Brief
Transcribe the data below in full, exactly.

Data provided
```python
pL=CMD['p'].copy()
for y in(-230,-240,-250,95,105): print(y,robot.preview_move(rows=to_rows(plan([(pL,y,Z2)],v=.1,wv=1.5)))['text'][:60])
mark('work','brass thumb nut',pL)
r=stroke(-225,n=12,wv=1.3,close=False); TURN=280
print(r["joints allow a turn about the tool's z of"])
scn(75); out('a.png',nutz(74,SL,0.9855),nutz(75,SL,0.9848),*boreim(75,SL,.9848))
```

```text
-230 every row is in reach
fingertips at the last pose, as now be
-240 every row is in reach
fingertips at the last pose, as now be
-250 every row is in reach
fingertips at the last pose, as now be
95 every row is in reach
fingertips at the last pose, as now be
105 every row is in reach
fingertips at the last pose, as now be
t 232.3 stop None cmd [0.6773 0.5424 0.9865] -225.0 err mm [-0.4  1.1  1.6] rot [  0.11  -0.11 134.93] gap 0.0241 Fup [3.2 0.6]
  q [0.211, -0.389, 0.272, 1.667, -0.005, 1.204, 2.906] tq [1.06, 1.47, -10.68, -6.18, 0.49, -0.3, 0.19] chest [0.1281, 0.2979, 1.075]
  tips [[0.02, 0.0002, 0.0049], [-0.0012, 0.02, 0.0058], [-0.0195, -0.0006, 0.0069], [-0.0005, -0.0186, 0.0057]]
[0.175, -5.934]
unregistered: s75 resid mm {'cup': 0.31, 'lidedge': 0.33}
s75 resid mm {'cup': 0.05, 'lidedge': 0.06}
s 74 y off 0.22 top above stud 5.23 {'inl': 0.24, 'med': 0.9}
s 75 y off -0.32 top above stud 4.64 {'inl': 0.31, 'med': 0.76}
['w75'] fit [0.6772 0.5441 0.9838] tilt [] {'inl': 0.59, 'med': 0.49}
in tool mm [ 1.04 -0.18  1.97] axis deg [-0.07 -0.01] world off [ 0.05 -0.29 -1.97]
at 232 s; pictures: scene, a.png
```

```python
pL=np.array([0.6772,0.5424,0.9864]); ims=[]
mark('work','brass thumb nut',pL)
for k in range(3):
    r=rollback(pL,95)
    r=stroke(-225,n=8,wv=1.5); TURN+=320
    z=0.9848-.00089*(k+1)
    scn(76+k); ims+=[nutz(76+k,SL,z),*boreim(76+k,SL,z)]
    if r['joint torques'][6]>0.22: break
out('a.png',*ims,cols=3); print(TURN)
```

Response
```python
pL=CMD['p'].copy()
for y in(-230,-240,-250,95,105): print(y,robot.preview_move(rows=to_rows(plan([(pL,y,Z2)],v=.1,wv=1.5)))['text'][:60])
mark('work','brass thumb nut',pL)
r=stroke(-225,n=12,wv=1.3,close=False); TURN=280
print(r["joints allow a turn about the tool's z of"])
scn(75); out('a.png',nutz(74,SL,0.9855),nutz(75,SL,0.9848),*boreim(75,SL,.9848))
```

```text
-230 every row is in reach
fingertips at the last pose, as now be
-240 every row is in reach
fingertips at the last pose, as now be
-250 every row is in reach
fingertips at the last pose, as now be
95 every row is in reach
fingertips at the last pose, as now be
105 every row is in reach
fingertips at the last pose, as now be
t 232.3 stop None cmd [0.6773 0.5424 0.9865] -225.0 err mm [-0.4  1.1  1.6] rot [  0.11  -0.11 134.93] gap 0.0241 Fup [3.2 0.6]
  q [0.211, -0.389, 0.272, 1.667, -0.005, 1.204, 2.906] tq [1.06, 1.47, -10.68, -6.18, 0.49, -0.3, 0.19] chest [0.1281, 0.2979, 1.075]
  tips [[0.02, 0.0002, 0.0049], [-0.0012, 0.02, 0.0058], [-0.0195, -0.0006, 0.0069], [-0.0005, -0.0186, 0.0057]]
[0.175, -5.934]
unregistered: s75 resid mm {'cup': 0.31, 'lidedge': 0.33}
s75 resid mm {'cup': 0.05, 'lidedge': 0.06}
s 74 y off 0.22 top above stud 5.23 {'inl': 0.24, 'med': 0.9}
s 75 y off -0.32 top above stud 4.64 {'inl': 0.31, 'med': 0.76}
['w75'] fit [0.6772 0.5441 0.9838] tilt [] {'inl': 0.59, 'med': 0.49}
in tool mm [ 1.04 -0.18  1.97] axis deg [-0.07 -0.01] world off [ 0.05 -0.29 -1.97]
at 232 s; pictures: scene, a.png
```

```python
pL=np.array([0.6772,0.5424,0.9864]); ims=[]
mark('work','brass thumb nut',pL)
for k in range(3):
    r=rollback(pL,95)
    r=stroke(-225,n=8,wv=1.5); TURN+=320
    z=0.9848-.00089*(k+1)
    scn(76+k); ims+=[nutz(76+k,SL,z),*boreim(76+k,SL,z)]
    if r['joint torques'][6]>0.22: break
out('a.png',*ims,cols=3); print(TURN)
```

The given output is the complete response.